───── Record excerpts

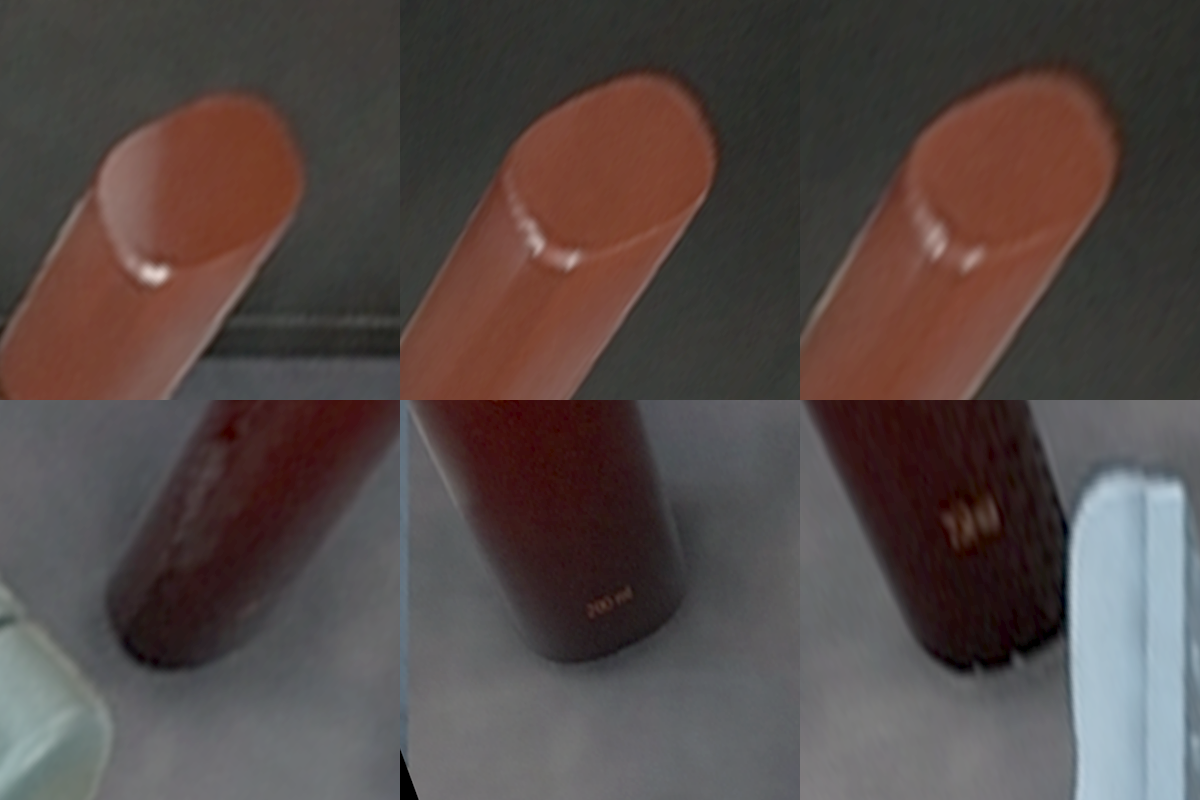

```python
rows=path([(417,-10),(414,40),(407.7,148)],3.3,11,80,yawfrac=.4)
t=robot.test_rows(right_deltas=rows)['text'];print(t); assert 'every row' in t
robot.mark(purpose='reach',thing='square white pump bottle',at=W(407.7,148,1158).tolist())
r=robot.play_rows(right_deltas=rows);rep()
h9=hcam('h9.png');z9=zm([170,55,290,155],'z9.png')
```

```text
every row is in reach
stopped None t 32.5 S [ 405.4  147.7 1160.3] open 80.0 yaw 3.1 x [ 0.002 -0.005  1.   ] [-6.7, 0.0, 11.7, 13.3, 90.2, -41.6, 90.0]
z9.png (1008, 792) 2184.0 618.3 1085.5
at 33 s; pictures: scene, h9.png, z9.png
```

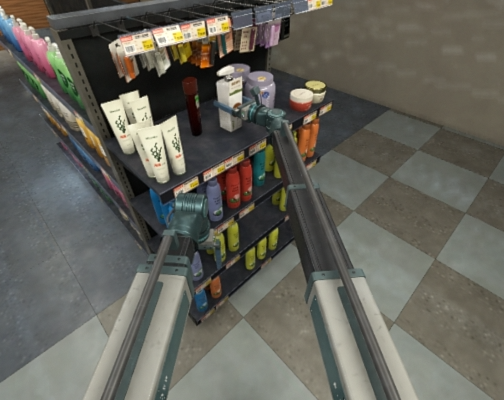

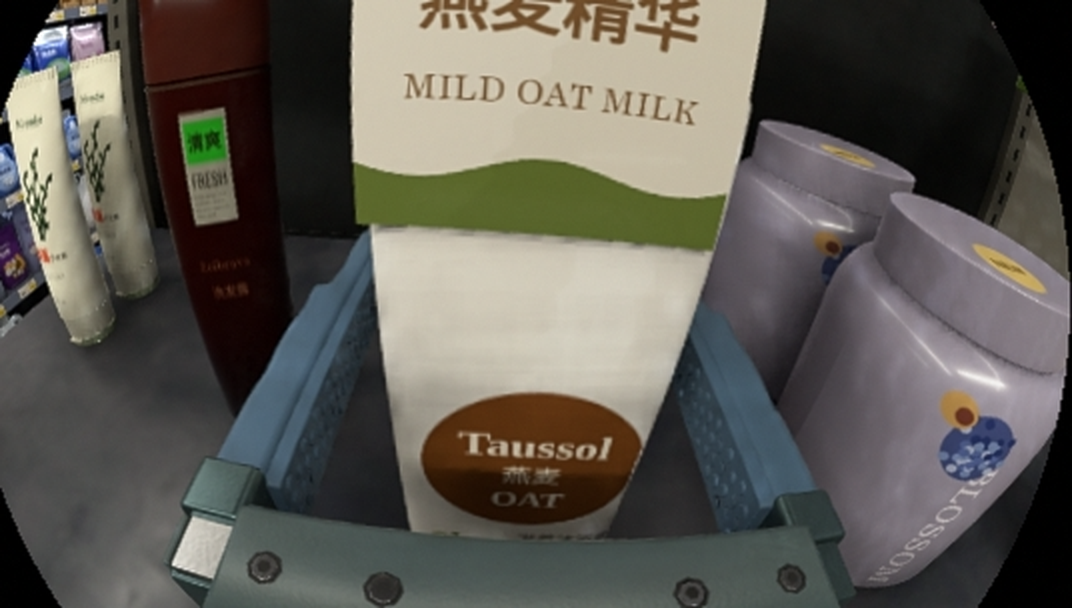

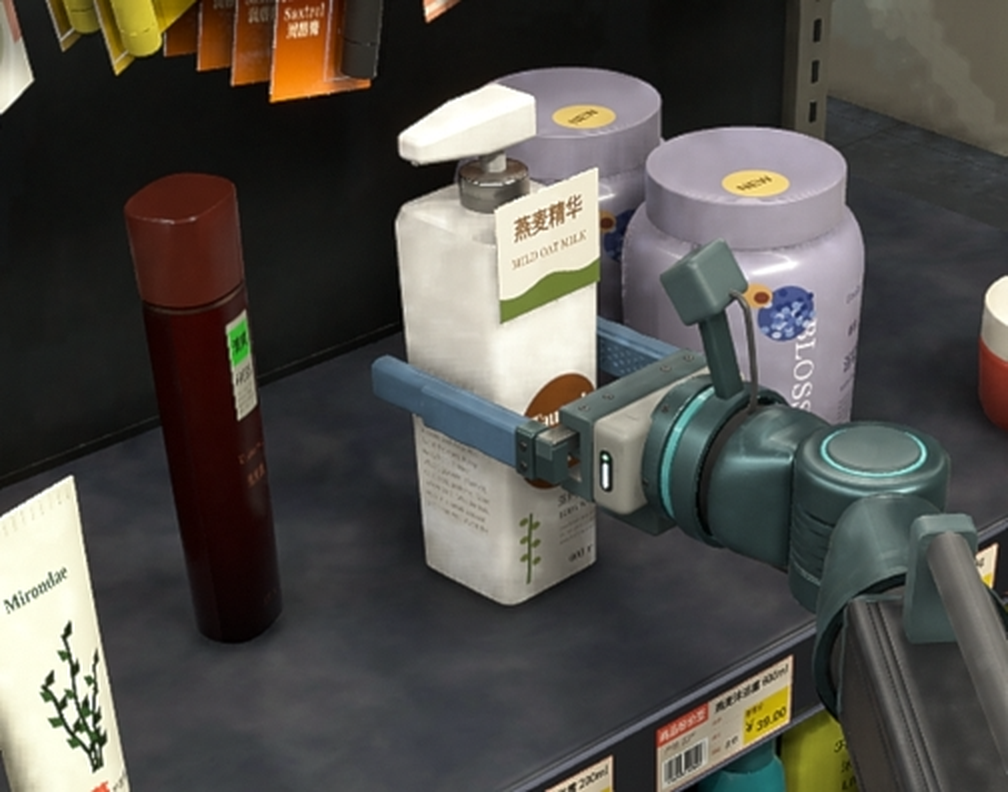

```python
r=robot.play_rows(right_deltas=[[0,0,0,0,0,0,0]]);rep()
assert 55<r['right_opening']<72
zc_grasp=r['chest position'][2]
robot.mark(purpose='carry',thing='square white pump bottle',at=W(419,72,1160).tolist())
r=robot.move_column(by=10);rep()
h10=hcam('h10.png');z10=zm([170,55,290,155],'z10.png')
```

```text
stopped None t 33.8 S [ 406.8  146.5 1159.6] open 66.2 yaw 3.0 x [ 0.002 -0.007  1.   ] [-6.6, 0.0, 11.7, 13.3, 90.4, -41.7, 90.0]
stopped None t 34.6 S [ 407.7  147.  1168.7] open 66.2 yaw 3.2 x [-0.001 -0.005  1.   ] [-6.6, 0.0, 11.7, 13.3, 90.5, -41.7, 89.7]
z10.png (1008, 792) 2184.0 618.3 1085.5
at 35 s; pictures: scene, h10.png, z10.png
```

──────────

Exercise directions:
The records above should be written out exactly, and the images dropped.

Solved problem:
```python
rows=path([(417,-10),(414,40),(407.7,148)],3.3,11,80,yawfrac=.4)
t=robot.test_rows(right_deltas=rows)['text'];print(t); assert 'every row' in t
robot.mark(purpose='reach',thing='square white pump bottle',at=W(407.7,148,1158).tolist())
r=robot.play_rows(right_deltas=rows);rep()
h9=hcam('h9.png');z9=zm([170,55,290,155],'z9.png')
```

```text
every row is in reach
stopped None t 32.5 S [ 405.4  147.7 1160.3] open 80.0 yaw 3.1 x [ 0.002 -0.005  1.   ] [-6.7, 0.0, 11.7, 13.3, 90.2, -41.6, 90.0]
z9.png (1008, 792) 2184.0 618.3 1085.5
at 33 s; pictures: scene, h9.png, z9.png
```




```python
r=robot.play_rows(right_deltas=[[0,0,0,0,0,0,0]]);rep()
assert 55<r['right_opening']<72
zc_grasp=r['chest position'][2]
robot.mark(purpose='carry',thing='square white pump bottle',at=W(419,72,1160).tolist())
r=robot.move_column(by=10);rep()
h10=hcam('h10.png');z10=zm([170,55,290,155],'z10.png')
```

```text
stopped None t 33.8 S [ 406.8  146.5 1159.6] open 66.2 yaw 3.0 x [ 0.002 -0.007  1.   ] [-6.6, 0.0, 11.7, 13.3, 90.4, -41.7, 90.0]
stopped None t 34.6 S [ 407.7  147.  1168.7] open 66.2 yaw 3.2 x [-0.001 -0.005  1.   ] [-6.6, 0.0, 11.7, 13.3, 90.5, -41.7, 89.7]
z10.png (1008, 792) 2184.0 618.3 1085.5
at 35 s; pictures: scene, h10.png, z10.png
```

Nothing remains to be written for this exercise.